Par Regis CREPET, météorologue
mis à jour le

Depuis le début du printemps, une dizaine de "gouttes froides" pour une moyenne de 5 ou 6 par an ont directement concerné la France, générant un temps très instable, ce qui nous a valu un printemps particulièrement maussade. Alors que l'été commence avec quelques belles journées, le spectre des gouttes froides ne semble pas encore écarté. Retour sur cette situation atypique.

Un temps instable à caractérisé notre printemps 2024 en France © Adobe Stock (image d'illustration)

Ce printemps 2024 (du 1er mars au 31 mai pour la saison météorologique) a été le plus pluvieux depuis 2008 à l'échelle de l'hexagone avec un excédent pluviométrique de 51%. Cependant, il a été globalement doux, notamment en avril, de telle sorte que le ressenti "maussade" a surtout été lié à la couverture nuageuse et aux précipitations. Quelques périodes fraîches ont par endroit nécessité de maintenir les chauffages allumés jusqu'à la fin mai, notamment au nord-est et au centre-est, mais les périodes de grande douceur ont compensé cette fraîcheur. Quoi qu'il en soit, le ressenti n'a pas été agréable cette année avec des températures très fluctuantes, comme en témoigne l'indicateur thermique national.

Indicateur thermique national du printemps 2024 © La chaine Météo

Le temps a basculé fin février surtout au sud de la France

Les précipitations sont revenues sur notre pays dès l'automne après un été sec, ce qui a constitué une excellente nouvelle concernant la recharge progressive des nappes phréatiques qui étaient alors très déficitaires. Ces pluies ont d'abord concerné la moitié nord du pays pendant l'automne et l'hiver, avec des crues majeures en particulier dans le Nord-Pas-de-Calais. Ces pluies étaient dues au défilé incessant des perturbations océaniques.

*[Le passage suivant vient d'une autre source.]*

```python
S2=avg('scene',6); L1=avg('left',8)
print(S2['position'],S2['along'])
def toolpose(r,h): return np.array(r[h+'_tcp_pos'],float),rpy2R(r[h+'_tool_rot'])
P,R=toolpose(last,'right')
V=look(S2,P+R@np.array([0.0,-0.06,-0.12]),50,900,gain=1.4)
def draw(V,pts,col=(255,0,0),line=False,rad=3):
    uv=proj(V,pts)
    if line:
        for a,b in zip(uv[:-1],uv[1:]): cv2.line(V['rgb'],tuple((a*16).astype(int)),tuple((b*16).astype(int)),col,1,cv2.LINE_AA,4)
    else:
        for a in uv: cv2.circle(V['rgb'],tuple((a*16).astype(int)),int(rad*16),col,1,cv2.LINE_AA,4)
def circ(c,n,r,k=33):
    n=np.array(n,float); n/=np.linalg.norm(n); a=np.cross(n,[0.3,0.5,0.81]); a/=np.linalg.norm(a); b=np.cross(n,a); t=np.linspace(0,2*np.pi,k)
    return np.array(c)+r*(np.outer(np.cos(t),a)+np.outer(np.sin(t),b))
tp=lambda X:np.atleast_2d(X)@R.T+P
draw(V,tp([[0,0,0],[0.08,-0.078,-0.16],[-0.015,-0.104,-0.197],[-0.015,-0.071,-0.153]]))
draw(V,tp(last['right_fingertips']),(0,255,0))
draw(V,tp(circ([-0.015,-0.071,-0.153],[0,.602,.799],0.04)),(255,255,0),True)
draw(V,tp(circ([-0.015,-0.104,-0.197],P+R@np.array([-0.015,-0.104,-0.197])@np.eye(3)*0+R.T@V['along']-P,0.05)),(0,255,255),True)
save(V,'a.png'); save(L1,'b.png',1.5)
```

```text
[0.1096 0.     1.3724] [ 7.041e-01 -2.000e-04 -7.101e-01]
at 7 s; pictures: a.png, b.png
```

Mais le véritable changement de situation générale (ce que l'on appelle la "synoptique") s'est enclenché fin février avec le début de la récurrence des fameuses "gouttes froides", dont on n'a jamais autant parlé en France que cette année.

Gouttes froides et épisodes cévenols : un printemps atypique

Si le défilé des perturbations océaniques en hiver est un grand classique de notre climat tempéré, la récurrence des gouttes froides en ce premier semestre l'est beaucoup moins. À la différence des perturbations venant de l'ouest, les gouttes froides sont des décrochages d'air polaire plongeant plein sud, en l'occurrence vers la France et la Méditerranée. Ces phénomènes météorologiques se produisent lorsque de l'air froid en altitude se détache des courants d'air polaire et descend jusqu'à des latitudes plus basses, provoquant des conditions météorologiques très instables (fortes pluies, orages et parfois de la grêle). Ces événements sont particulièrement fréquents au printemps et en automne, lorsque les contrastes de température entre l'air au sol et l'air en altitude sont plus marqués.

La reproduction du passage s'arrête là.